Background: The bacterium that causes tuberculosis (TB), Mycobacterium tuberculosis (M.tb), has infected one third of the world's population. The majority (90%) of infected persons never progress to disease. In absence of disease, M.tb can not be isolated and infection is presumed when a memory T cell response to M.tb antigens is detected in blood (QuantiFERON TB Gold In Tube (QFT), an in vitro IFN? release assays, IGRA) or a delayed hypersensitivity reaction develops upon injection of M.tb antigens in the skin (tuberculin skin test, TST). Memory T cells are thought to persist in absence of stimulation, but in chronic infections their frequency, phenotype and function are affected by antigen load. In some individuals TST and QFT responses become undetectable over time.
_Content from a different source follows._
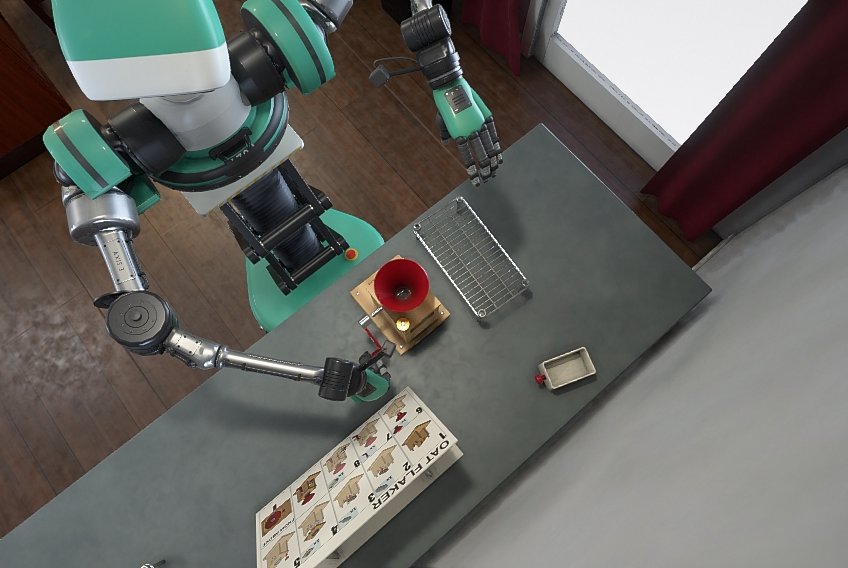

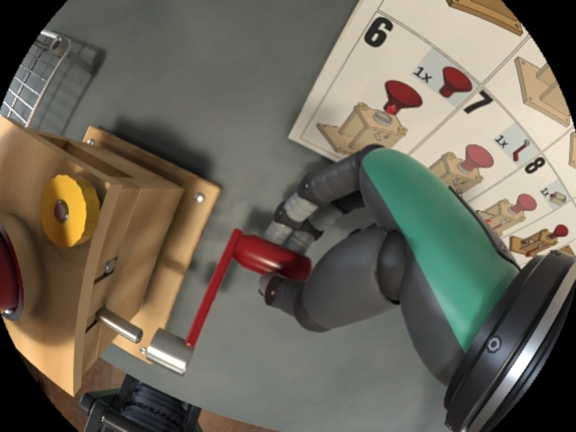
In natural history studies in humans and guinea pigs spontaneous TST reversions were associated with lack of TB disease and clearance of M.tb infection, suggesting that immune responses associated with TST reversion may eradicate the infection. Clinical and immunological significance of QFT reversion are unclear, complicating the interpretation of serial testing. Objective: To define the immunological determinants of QFT reversion in high TB burden settings. Design: From a large prospective adolescent cohort study, we selected 4 groups of participants based on 4 serial QFT tests conducted 6 months apart: 1. Reverters (QFT +/+/-/-); 2. Converters (QFT -/-/+/+); 3. Persistent negatives (QFT -/-/-/-); 4. Persistent positives (QFT +/+/+/+).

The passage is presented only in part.